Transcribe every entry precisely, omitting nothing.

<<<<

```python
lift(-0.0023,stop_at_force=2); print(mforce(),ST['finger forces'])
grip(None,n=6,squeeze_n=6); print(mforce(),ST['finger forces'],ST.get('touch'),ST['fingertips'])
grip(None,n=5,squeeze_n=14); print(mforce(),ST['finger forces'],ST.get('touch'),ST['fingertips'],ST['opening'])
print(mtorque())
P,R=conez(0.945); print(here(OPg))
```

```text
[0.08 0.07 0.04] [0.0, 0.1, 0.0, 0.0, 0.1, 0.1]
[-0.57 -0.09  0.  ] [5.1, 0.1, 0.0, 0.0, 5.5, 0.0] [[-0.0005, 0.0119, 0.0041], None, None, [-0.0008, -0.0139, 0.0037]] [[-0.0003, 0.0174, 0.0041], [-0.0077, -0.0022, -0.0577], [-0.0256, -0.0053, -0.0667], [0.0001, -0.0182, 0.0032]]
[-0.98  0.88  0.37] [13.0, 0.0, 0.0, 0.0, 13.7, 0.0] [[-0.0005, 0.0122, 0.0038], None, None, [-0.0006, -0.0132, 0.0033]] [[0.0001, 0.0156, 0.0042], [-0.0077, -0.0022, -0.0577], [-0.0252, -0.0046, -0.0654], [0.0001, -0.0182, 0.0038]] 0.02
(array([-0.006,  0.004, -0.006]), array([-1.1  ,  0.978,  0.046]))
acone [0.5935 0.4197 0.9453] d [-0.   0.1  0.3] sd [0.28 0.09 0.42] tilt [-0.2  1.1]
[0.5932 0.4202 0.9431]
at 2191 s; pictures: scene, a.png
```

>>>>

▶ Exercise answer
```python
lift(-0.0023,stop_at_force=2); print(mforce(),ST['finger forces'])
grip(None,n=6,squeeze_n=6); print(mforce(),ST['finger forces'],ST.get('touch'),ST['fingertips'])
grip(None,n=5,squeeze_n=14); print(mforce(),ST['finger forces'],ST.get('touch'),ST['fingertips'],ST['opening'])
print(mtorque())
P,R=conez(0.945); print(here(OPg))
```

```text
[0.08 0.07 0.04] [0.0, 0.1, 0.0, 0.0, 0.1, 0.1]
[-0.57 -0.09  0.  ] [5.1, 0.1, 0.0, 0.0, 5.5, 0.0] [[-0.0005, 0.0119, 0.0041], None, None, [-0.0008, -0.0139, 0.0037]] [[-0.0003, 0.0174, 0.0041], [-0.0077, -0.0022, -0.0577], [-0.0256, -0.0053, -0.0667], [0.0001, -0.0182, 0.0032]]
[-0.98  0.88  0.37] [13.0, 0.0, 0.0, 0.0, 13.7, 0.0] [[-0.0005, 0.0122, 0.0038], None, None, [-0.0006, -0.0132, 0.0033]] [[0.0001, 0.0156, 0.0042], [-0.0077, -0.0022, -0.0577], [-0.0252, -0.0046, -0.0654], [0.0001, -0.0182, 0.0038]] 0.02
(array([-0.006,  0.004, -0.006]), array([-1.1  ,  0.978,  0.046]))
acone [0.5935 0.4197 0.9453] d [-0.   0.1  0.3] sd [0.28 0.09 0.42] tilt [-0.2  1.1]
[0.5932 0.4202 0.9431]
at 2191 s; pictures: scene, a.png
```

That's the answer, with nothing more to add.